La lesione rappresenta il tipo abituale di malattia locale provocata da un germe piogeno.

Patogenesi: per determinare la malattia, il germe deve essere sufficientemente virulento e superare le difese individuali.

Primo fenomeno è la moltiplicazione del germe e la produzioone di endo-tossina batterica, tossina strafilococcica che coagula il fibrinogeno, bloccando così gli spazi intercellulari e determinando la circoscrizione, flemmone circoscritto, della infezione.

Flemmone circoscritto e Femmone diffuso

Flemmone circoscritto diffuso

Penetrato il germe e liberata la tossina batterica, inizia il processo reattivo della zona circostante: rubor, calor, tumor, dolor.

La malattia, qualora cessi lo stimolo, può arresterarsi in questa fase e quindi regredire.

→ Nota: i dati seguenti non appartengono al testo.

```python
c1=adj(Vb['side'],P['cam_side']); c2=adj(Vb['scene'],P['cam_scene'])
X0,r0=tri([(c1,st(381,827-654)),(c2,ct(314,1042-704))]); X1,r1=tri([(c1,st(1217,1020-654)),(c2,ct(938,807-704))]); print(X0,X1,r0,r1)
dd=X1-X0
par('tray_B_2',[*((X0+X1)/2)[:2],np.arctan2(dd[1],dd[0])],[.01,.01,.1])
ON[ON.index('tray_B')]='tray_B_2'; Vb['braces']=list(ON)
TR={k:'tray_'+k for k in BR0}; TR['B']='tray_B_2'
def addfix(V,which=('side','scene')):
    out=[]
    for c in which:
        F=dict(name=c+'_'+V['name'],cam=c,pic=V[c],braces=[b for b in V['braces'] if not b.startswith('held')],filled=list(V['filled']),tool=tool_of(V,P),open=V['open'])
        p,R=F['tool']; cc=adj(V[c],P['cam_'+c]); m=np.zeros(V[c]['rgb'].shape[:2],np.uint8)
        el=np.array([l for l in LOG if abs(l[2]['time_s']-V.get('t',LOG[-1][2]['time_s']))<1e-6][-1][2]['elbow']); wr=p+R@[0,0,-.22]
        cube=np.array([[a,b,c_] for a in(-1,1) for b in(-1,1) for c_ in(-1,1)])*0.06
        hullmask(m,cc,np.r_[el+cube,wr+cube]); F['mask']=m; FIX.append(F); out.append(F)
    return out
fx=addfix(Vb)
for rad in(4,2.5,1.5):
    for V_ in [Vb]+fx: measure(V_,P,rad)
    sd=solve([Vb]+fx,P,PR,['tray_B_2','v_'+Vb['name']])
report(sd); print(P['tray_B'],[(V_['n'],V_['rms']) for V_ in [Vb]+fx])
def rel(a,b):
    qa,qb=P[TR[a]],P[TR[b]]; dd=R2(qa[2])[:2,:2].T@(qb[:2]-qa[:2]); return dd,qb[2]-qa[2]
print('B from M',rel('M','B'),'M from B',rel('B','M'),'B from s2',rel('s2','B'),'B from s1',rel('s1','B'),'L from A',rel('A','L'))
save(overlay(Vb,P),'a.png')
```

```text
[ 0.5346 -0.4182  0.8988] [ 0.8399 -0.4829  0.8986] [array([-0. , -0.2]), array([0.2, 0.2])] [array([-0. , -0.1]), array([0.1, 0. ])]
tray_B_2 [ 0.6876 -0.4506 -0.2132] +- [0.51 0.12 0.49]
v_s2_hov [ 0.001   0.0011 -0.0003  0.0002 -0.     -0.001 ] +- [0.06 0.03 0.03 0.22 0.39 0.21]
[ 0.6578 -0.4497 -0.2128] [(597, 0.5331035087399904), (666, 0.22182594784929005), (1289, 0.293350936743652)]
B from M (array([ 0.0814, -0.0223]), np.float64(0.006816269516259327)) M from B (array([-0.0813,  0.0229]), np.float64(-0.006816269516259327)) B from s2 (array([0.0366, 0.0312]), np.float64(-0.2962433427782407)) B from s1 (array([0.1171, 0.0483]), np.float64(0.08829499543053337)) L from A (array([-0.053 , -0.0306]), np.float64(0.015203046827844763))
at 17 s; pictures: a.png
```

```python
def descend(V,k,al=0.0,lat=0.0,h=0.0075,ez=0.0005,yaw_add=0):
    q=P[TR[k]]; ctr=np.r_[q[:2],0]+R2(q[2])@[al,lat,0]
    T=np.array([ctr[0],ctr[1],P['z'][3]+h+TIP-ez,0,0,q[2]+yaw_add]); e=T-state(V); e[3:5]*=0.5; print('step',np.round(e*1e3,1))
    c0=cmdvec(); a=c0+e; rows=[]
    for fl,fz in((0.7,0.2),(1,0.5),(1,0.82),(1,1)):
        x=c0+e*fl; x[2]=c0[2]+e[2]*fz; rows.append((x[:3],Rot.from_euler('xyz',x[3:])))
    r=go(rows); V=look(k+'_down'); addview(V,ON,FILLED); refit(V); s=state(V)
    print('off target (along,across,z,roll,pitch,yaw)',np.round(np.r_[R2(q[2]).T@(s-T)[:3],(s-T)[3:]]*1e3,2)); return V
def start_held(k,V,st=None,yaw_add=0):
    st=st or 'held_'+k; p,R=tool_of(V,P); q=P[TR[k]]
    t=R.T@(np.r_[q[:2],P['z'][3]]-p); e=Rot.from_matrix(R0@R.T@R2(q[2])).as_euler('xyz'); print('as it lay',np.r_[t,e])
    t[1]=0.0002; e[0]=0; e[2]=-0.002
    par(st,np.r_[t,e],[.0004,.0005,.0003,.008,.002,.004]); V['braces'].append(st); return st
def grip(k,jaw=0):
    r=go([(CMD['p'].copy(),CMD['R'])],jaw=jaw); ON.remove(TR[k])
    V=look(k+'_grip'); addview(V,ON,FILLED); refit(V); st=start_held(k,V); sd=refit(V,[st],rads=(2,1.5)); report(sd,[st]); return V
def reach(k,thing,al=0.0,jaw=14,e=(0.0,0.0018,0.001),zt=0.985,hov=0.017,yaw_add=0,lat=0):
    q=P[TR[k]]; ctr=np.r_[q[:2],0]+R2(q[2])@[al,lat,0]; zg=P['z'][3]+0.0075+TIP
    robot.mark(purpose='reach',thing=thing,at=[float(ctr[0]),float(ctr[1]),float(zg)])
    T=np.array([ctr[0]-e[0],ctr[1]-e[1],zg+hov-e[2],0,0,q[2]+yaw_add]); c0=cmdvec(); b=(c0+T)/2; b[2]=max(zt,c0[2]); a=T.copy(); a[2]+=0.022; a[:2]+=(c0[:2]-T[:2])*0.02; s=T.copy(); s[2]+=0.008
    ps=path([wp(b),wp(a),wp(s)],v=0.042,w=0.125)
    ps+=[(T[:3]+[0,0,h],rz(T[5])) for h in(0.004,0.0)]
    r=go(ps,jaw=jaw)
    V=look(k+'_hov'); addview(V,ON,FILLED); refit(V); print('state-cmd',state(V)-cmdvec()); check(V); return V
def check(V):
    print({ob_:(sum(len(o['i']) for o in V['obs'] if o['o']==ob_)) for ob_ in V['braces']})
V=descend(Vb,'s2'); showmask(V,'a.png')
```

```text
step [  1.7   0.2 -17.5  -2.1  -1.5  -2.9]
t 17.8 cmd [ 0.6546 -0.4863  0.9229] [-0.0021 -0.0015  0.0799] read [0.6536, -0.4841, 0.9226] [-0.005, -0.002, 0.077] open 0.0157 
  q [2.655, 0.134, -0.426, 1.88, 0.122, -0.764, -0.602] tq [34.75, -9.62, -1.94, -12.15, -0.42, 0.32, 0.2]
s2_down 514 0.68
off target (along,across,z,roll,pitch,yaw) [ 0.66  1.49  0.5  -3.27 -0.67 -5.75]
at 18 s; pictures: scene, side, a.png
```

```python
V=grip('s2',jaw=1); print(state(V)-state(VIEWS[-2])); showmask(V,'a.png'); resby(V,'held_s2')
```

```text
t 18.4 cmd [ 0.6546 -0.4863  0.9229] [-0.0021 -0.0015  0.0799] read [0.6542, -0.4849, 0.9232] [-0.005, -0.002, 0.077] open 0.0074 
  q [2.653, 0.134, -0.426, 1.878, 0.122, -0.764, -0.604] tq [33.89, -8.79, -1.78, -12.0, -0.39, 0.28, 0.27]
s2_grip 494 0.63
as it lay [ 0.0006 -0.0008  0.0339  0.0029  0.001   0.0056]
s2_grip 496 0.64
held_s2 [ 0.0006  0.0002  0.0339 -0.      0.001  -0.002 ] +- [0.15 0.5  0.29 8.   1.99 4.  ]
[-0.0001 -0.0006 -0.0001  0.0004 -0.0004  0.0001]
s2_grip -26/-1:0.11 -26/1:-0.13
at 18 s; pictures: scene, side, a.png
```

In caso contrario le tossine provocano necrosi della zona colpita e la sua fluidificazione.

A questa fase corrisponde clinicamente la sensazione di fluttuazione data dalla raccolta di pus nella cavità ascessuale.

Il pus è costituito macroscopicamente da zone necrotiche con leucociti, linfociti, mononucleati, plasma parzialmente coagulato.

Ha aspetto cremoso, giallo verdastro, è alcalino, ha densità 1030.

Tale pus viene definito "bonum et laudabile" perché la usa presenza sta a dimostrare l'infezione locale da piogeni, per lo più a decorso favorevole, ben differente da quello che caratterizza le infezioni putride ed i processi infiammatori cronici.

Il pus contenuto nel cavo ascessuale, rivestito dalla cosiddetta membrana piogenica, formata da tessuto di reazione.

All'interno di questa si trova uno strato di elementi morti, impigliati in un coagulo di fibrina.

Una volta drenato il pus, la cavità si presenta arrossata, ricca di vasi neoformati, facilmente sanguinanti. Il processo di sostituzione connettivale dei tessuti necrotizzati inizia dal fonfo della cavità ascessuale, che pertanto viene gradatamente colmandosi.

Una volta che le granulazioni connettivali sono arrivate al livello della superficie cutanea o mucosa dall'epitelio di rivestimento partono elementi epiteliali che si moltiplicano rapidamente e ricoprono il tessuto di granulazione.

Questo processo di guarigione che abbiamo descritto corrisponde alla cicatrizzazione per seconda intenzione.

Il flemmone diffuso invece è generalmente dovuto allo streptococco in particolari condizioni di virulenza ed in un organismo a capacità difensiva diminuita.

I germi non trovano resistenza reattiva alla loro diffusione ed alla loro moltiplicazione.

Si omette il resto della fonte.